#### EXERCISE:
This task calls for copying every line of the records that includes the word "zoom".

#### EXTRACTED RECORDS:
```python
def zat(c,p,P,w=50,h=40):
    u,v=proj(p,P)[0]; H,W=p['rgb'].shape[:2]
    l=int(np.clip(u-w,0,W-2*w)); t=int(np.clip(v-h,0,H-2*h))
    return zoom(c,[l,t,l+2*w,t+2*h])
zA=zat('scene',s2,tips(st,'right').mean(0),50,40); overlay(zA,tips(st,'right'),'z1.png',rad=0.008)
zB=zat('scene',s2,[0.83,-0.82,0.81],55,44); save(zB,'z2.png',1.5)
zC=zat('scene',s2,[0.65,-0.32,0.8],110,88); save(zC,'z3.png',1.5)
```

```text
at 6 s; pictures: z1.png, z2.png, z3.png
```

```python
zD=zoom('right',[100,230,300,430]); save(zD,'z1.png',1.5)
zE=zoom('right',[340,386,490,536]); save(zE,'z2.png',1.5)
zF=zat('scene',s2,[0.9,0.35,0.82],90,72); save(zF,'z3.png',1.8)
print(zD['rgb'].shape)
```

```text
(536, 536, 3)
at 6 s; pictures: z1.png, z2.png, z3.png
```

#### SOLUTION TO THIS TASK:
    return zoom(c,[l,t,l+2*w,t+2*h])
zD=zoom('right',[100,230,300,430]); save(zD,'z1.png',1.5)
zE=zoom('right',[340,386,490,536]); save(zE,'z2.png',1.5)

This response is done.